Donmaya yüz tutmuş toprakların üzerinde sapsarı otlar, anız külleri vardı. Yer yer kendilerine bölge seçmiş olan ağaç kümelerinin kuruluk yeşilliği, sarı denizin içinde hemen fark edilebilen bir ada gibi duruyordu. Bu adaları kendine ev bellemiş bazı göçemeyen kuşlar günlük mesailerini yerine getirmekte gayretlerini önlerine katmıştı. Kimisi ağaçların hemen üzerinde uçuşup sabah sporlarını yapıyor kimisi de insan artıklarının olduğu asfalt kıyılarına doğru geliyordu. Bu, göçemeyen kuşların market turlarıydı.

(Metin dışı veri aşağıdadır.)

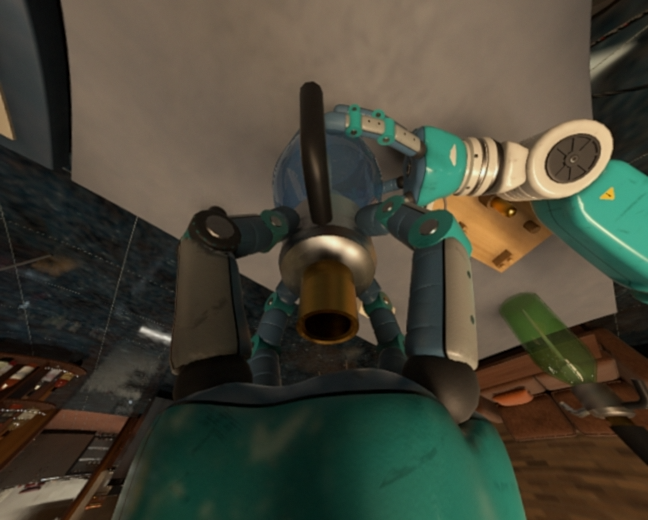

Yokuşa doğru tırmanışa geçen otobüsün hızını toparlayamamasından sebep oluşturduğu ufak çaplı zelzelenin etkisi çok geçmeden cama yaslanmış tüm yağlı saçlı kafalara ulaşmıştı. Kafa taslarını peş peşe darbelerle otobüsün kirli camına vuran yolculardan bazılarının kısık sesli inlemeleri duyulabiliyordu. Otobüsün içerisinde ne bir çocuk ağlaması ne de sesi yüksek çıkan yolcular vardı. Otobüs adeta dışarıdaki soğuk ve donuk havayı içerisinde sessiz sedasız yaşatıyor gibiydi. Böylesine bir durgunluk içerisindeyken yaşanan ufak çaplı zelzele, otobüsün içerisinde kısık sesli sohbetlerin fitilini ateşlemişti sanki. Bir kişi hariç.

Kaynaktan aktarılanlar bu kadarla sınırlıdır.